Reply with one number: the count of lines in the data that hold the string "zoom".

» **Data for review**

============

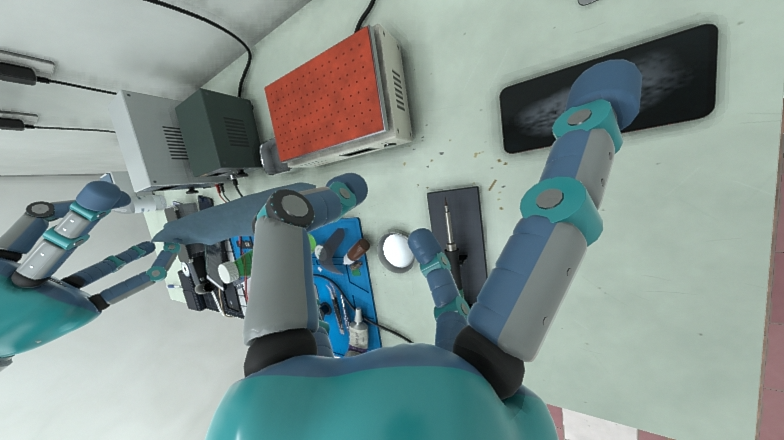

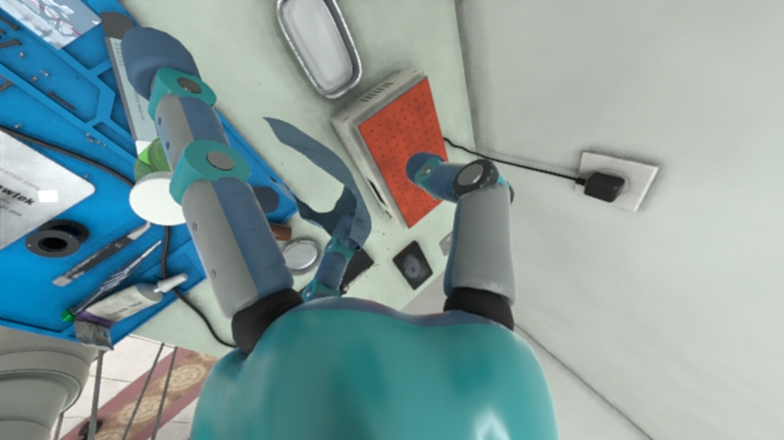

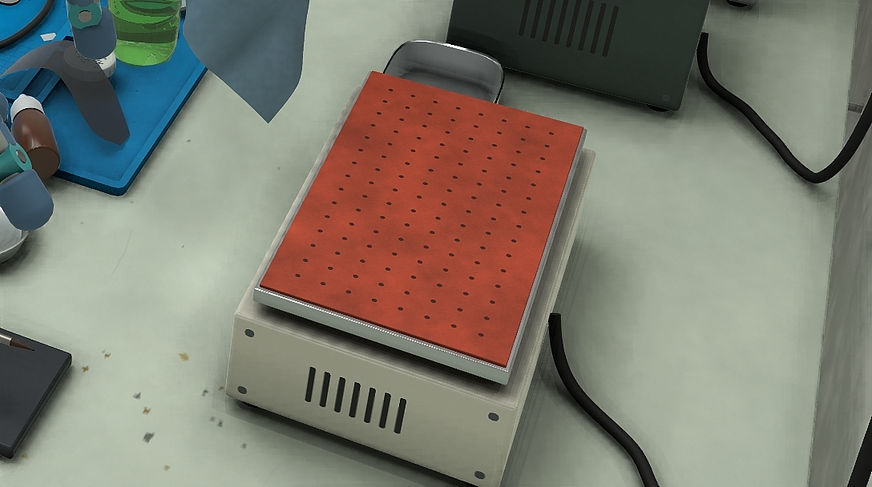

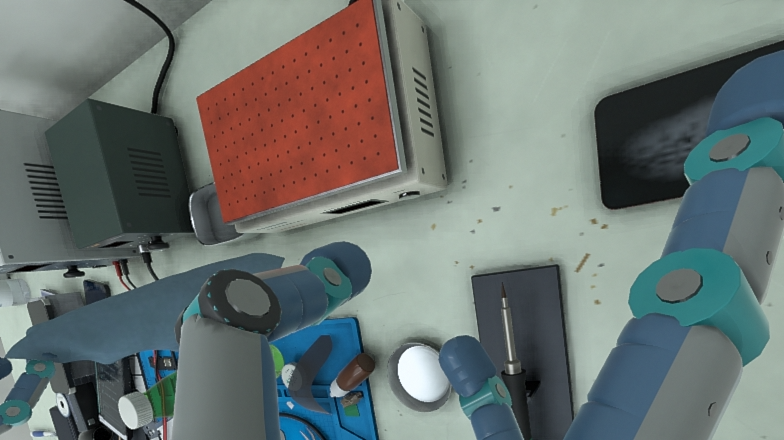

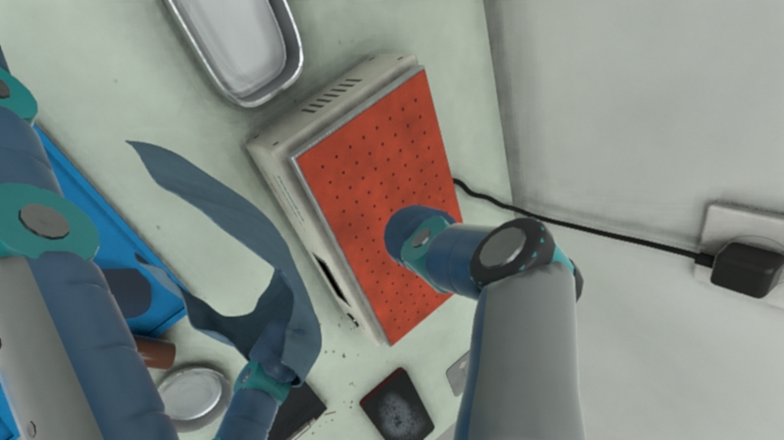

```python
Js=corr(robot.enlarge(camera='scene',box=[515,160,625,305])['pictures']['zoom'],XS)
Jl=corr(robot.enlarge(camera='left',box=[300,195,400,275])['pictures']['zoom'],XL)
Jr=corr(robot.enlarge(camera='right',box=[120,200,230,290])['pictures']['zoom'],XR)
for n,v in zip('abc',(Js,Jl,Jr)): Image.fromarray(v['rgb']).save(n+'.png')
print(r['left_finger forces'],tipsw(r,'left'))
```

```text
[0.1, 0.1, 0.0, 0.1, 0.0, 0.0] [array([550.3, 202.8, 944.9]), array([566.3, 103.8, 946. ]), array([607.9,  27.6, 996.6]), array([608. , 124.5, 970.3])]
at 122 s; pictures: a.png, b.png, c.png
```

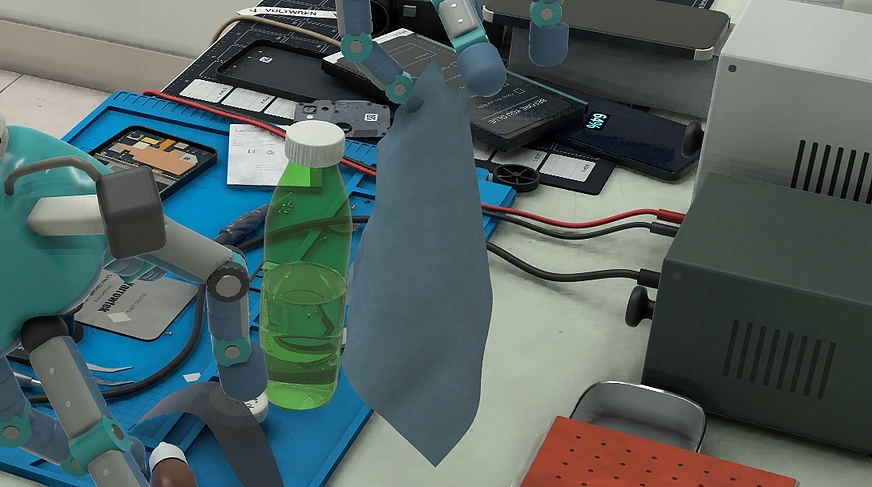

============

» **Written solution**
3